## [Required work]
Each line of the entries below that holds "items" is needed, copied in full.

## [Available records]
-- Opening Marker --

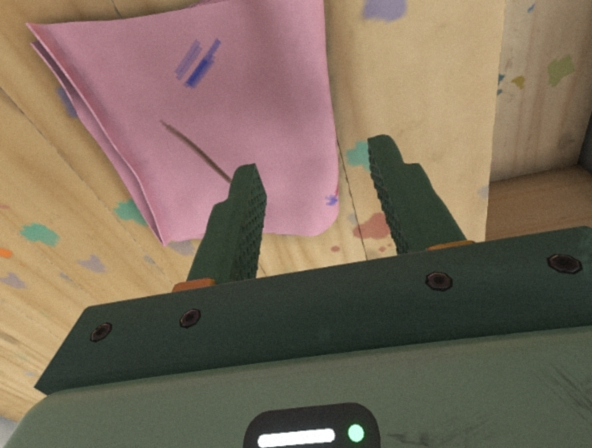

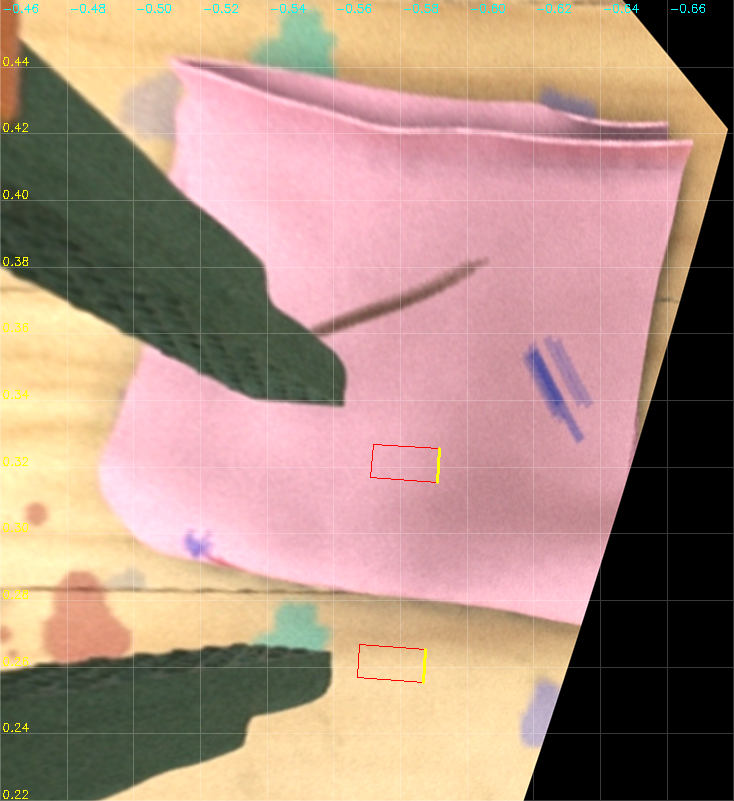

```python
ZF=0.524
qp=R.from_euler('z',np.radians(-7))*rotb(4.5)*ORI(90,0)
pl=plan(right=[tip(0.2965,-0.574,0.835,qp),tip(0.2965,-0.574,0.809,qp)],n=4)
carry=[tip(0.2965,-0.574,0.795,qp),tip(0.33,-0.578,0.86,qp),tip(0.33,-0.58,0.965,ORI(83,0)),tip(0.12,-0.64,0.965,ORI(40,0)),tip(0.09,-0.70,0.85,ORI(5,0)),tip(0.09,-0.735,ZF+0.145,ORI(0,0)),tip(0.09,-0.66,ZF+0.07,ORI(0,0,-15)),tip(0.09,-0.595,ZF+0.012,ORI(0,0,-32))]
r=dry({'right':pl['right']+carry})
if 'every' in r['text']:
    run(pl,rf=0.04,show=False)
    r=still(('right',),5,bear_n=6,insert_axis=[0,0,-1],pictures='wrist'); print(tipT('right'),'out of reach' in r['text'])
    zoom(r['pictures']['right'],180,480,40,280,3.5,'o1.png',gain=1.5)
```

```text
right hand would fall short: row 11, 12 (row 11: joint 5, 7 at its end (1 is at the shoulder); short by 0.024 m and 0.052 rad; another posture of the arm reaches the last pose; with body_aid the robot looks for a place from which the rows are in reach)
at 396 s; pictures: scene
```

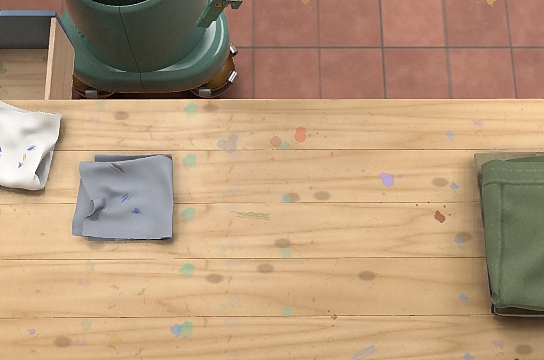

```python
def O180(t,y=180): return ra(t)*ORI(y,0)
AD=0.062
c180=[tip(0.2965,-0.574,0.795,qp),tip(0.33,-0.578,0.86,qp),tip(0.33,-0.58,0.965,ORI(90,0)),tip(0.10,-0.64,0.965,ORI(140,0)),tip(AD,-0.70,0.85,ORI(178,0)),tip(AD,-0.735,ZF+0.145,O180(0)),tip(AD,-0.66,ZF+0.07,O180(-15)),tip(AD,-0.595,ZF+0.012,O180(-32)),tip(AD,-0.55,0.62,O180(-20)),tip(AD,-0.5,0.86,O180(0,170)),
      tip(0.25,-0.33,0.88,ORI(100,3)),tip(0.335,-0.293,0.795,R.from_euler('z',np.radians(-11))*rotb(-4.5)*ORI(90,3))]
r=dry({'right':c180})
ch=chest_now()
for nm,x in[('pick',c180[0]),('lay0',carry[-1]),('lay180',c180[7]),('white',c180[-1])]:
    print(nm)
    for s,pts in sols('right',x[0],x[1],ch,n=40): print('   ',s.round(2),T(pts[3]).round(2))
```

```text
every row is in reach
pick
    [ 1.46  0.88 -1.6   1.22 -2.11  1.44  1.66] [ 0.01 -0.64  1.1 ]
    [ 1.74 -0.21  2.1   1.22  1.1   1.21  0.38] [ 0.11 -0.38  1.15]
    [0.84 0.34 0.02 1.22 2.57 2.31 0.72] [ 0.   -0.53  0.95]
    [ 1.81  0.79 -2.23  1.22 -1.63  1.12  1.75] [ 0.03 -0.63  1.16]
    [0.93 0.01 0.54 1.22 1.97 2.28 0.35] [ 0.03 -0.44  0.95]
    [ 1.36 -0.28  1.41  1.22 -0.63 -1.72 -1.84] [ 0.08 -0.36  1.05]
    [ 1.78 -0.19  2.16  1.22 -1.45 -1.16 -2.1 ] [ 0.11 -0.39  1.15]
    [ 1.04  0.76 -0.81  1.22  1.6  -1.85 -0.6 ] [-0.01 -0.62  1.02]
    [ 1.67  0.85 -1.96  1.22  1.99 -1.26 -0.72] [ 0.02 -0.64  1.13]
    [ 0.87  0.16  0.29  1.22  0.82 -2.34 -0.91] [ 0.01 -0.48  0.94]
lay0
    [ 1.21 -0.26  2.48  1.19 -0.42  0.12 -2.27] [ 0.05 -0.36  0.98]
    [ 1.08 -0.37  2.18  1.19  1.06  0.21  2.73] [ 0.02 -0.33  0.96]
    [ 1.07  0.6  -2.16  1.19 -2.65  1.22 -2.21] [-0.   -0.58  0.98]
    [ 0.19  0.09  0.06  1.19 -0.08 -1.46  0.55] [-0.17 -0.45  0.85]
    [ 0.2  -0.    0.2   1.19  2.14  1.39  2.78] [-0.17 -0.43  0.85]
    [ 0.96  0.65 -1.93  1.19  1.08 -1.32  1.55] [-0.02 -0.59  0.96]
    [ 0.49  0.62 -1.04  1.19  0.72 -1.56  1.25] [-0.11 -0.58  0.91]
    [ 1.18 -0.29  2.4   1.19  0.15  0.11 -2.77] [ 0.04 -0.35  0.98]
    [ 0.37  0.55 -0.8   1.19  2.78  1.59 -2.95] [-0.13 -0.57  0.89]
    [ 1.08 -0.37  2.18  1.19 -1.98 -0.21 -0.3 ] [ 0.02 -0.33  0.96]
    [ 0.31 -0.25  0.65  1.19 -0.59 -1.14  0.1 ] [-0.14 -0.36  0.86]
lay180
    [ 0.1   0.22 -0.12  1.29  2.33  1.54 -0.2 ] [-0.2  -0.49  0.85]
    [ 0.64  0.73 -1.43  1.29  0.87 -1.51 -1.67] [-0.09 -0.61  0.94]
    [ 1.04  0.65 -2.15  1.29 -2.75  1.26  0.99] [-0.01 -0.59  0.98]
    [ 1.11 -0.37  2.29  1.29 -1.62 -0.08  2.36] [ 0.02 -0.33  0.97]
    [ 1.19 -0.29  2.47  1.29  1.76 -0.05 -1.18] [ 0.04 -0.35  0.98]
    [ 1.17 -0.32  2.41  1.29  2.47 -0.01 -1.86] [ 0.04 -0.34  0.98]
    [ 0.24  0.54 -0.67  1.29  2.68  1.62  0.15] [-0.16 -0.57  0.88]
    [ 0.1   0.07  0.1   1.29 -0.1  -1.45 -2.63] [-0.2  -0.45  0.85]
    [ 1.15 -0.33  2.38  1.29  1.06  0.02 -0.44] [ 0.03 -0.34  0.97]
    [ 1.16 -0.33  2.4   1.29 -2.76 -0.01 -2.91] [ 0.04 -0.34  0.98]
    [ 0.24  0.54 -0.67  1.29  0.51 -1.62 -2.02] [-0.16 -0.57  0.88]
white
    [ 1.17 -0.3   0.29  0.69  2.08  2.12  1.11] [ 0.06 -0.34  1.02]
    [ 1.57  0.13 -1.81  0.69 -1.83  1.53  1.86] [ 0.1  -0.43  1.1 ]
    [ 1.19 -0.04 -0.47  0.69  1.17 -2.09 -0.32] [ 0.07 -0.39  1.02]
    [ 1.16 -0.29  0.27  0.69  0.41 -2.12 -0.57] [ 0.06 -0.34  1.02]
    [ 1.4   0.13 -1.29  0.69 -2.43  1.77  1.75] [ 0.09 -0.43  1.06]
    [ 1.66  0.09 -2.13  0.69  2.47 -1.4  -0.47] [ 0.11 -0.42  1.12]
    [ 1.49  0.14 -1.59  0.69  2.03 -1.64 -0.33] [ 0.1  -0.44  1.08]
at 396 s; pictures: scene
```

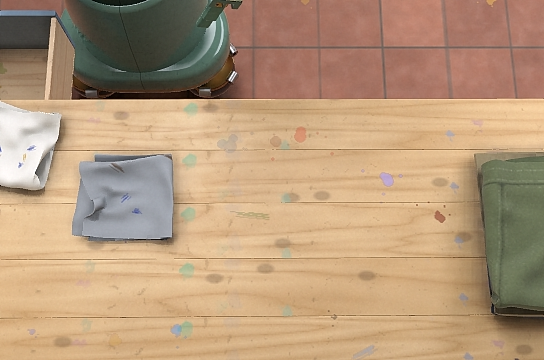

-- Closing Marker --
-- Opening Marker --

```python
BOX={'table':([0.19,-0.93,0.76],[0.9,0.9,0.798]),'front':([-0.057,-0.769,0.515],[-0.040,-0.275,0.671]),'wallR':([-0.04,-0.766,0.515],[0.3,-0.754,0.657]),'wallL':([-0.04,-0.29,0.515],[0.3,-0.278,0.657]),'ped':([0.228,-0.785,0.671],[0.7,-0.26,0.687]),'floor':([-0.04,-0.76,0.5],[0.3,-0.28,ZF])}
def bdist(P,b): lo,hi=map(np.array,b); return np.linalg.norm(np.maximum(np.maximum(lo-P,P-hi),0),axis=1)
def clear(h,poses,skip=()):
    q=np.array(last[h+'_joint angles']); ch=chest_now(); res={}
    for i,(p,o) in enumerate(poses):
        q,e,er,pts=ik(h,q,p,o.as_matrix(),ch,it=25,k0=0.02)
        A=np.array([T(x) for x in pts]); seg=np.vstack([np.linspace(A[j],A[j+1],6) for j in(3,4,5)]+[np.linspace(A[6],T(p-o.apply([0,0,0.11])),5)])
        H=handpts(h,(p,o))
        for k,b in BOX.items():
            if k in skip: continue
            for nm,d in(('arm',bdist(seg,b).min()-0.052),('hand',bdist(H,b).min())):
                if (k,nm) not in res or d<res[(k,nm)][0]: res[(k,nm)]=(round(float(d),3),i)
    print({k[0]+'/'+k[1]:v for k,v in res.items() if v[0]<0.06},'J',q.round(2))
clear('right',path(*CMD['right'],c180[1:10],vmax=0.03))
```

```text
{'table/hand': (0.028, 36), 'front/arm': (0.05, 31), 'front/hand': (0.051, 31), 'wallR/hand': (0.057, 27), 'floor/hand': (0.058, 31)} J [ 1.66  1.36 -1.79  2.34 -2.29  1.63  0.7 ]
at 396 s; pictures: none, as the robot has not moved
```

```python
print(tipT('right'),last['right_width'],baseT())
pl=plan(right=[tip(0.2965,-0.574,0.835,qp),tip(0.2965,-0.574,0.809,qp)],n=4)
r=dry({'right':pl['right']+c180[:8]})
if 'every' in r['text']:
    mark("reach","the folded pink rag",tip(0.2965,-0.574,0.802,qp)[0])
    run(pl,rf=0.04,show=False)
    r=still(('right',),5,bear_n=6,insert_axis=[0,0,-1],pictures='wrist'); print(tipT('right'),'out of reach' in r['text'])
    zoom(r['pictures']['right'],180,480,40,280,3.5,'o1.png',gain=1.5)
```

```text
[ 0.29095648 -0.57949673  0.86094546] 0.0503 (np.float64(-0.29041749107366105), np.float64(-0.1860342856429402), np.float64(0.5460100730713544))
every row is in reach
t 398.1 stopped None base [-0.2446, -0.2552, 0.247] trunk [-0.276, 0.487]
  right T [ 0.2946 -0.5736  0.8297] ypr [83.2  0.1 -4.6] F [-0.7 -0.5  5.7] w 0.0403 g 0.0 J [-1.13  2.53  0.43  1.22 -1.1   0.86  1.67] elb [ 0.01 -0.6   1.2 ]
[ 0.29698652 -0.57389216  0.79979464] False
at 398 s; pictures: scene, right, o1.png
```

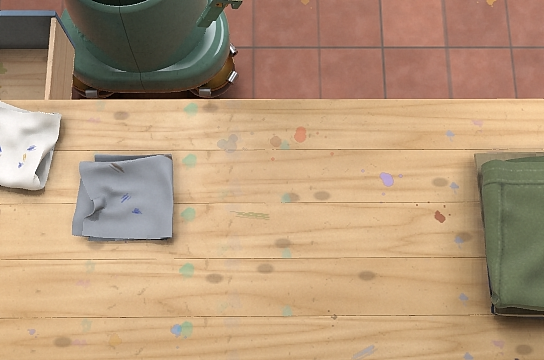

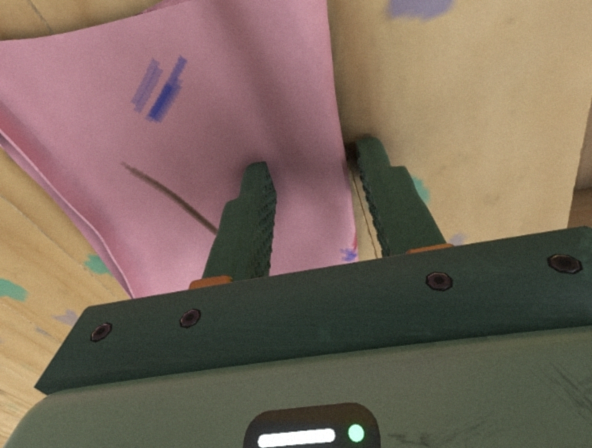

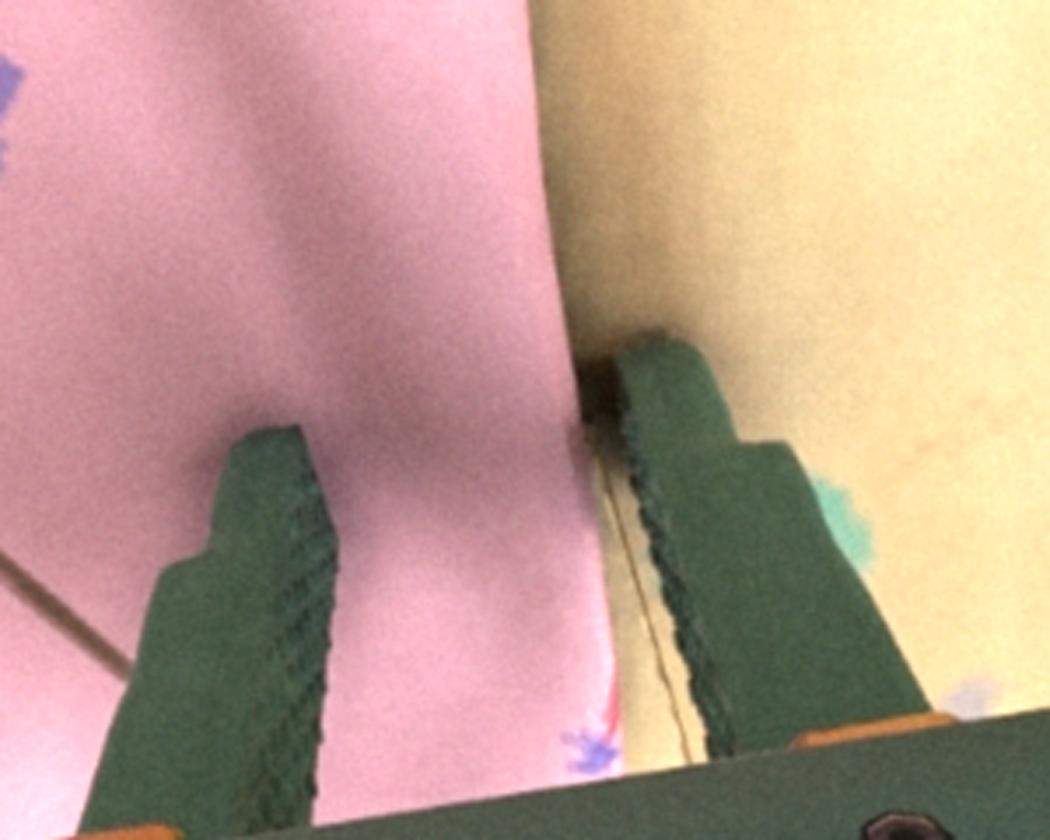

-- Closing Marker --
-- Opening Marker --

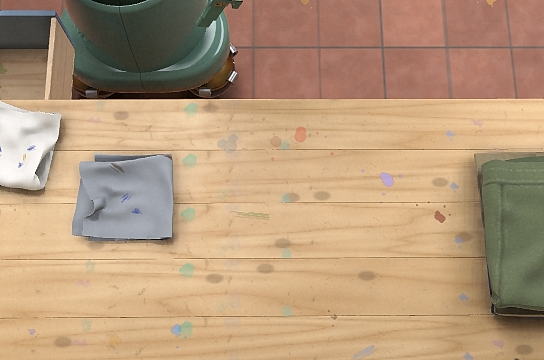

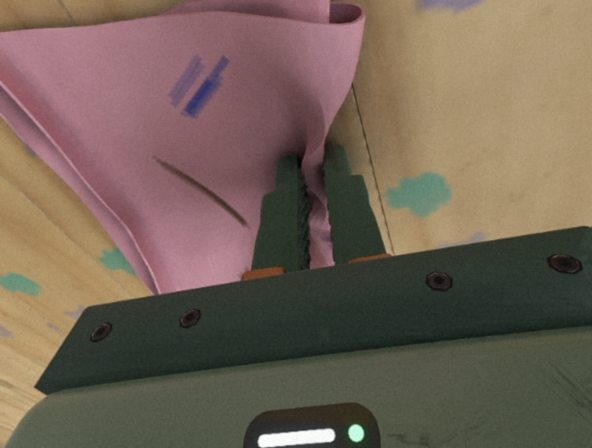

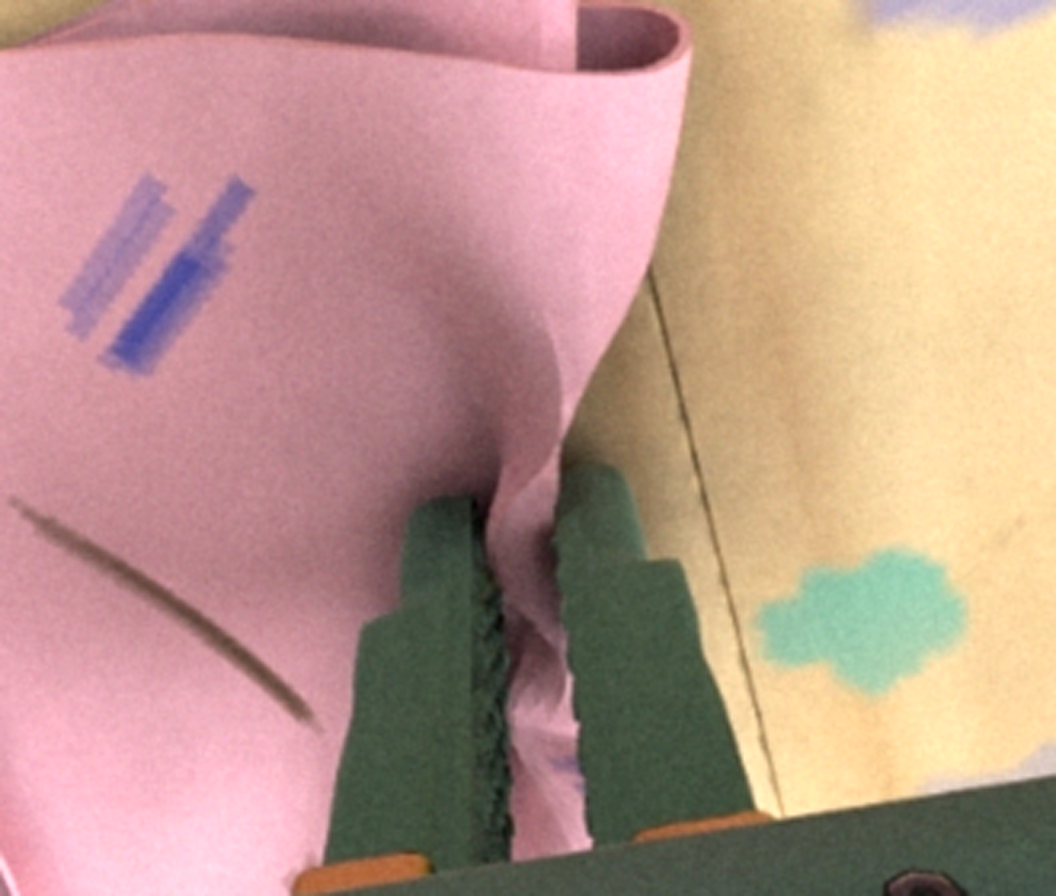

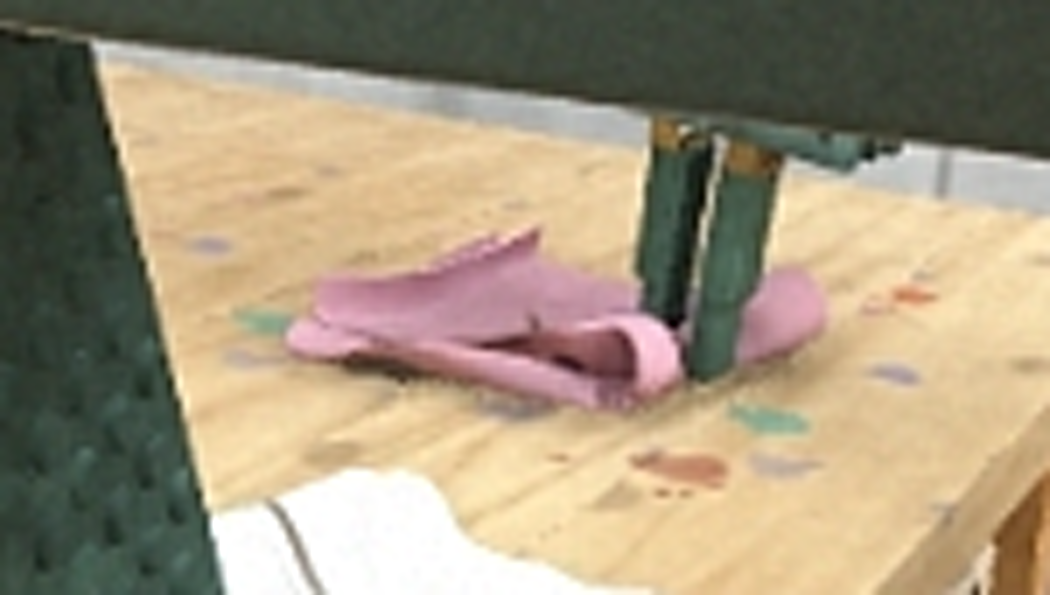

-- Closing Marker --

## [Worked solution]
        for k,b in BOX.items():
    print({k[0]+'/'+k[1]:v for k,v in res.items() if v[0]<0.06},'J',q.round(2))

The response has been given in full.